Esas exigencias fueron y son sólo exigibles en papel, ya que como todos sabemos a los dueños de las clínicas, amigos de senadores y ministros, les viene de perilla pagarle más a los médicos, así desangran al sistema público, se llevan al mejor capital humano y terminan por obligar a “elegir” un sistema a quienes pudieran pagarlo.

La solución:

Existen cuatro ideas que de concretarse, podrían revertir un panorama crítico sanitario en Chile:

1.- Desfragmentar el sistema: Crear un sistema único en el que el 7% de todos vaya a un fondo común, a modo de impuesto general y no de capitalización individual. Las isapres pueden seguir existiendo como aseguradoras privadas, algo como lo que ocurre en la mayoría de los países desarrollados del mundo. Así tendríamos TAC, Resonadores, exámenes y médicos, todos esos “lujos” que se necesitan en el sistema público.
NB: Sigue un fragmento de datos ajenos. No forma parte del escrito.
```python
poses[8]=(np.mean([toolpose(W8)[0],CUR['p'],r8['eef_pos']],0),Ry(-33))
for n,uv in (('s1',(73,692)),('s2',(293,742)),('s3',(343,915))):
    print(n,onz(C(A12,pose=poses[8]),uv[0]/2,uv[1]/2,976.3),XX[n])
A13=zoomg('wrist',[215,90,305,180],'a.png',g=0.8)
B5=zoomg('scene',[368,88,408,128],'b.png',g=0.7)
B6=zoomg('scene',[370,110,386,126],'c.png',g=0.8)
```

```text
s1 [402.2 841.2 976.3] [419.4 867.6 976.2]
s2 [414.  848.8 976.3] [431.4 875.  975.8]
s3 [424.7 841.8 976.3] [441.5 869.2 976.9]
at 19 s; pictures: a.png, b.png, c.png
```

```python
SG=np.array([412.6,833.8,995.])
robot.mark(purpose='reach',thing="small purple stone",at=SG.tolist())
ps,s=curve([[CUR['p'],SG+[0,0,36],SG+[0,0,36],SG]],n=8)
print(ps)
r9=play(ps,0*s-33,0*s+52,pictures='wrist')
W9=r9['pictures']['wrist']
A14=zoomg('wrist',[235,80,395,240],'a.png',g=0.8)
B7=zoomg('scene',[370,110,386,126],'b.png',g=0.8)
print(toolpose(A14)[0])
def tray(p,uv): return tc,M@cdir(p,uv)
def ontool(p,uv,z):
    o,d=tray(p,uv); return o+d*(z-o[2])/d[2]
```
2.- Desmunicipalizar la salud: A los alcaldes les encanta andar dando pega a cambio de favores políticos, inventar cifras y pagar poco. Nada más que decir con respecto a esto. Los consultorios deben ser parte de los servicios de salud y no de las municipalidades.

3.- Becas para todos: Si en chile se titulan 1.500 médicos al año, debería existir una cifra similar de programas de especialización.

4.- Si queremos médicos que ejerzan con calidad, hay que medirlos. Tanto los médicos chilenos como los extranjeros pueden tener altas capacidades, pero eso hay que objetivarlo.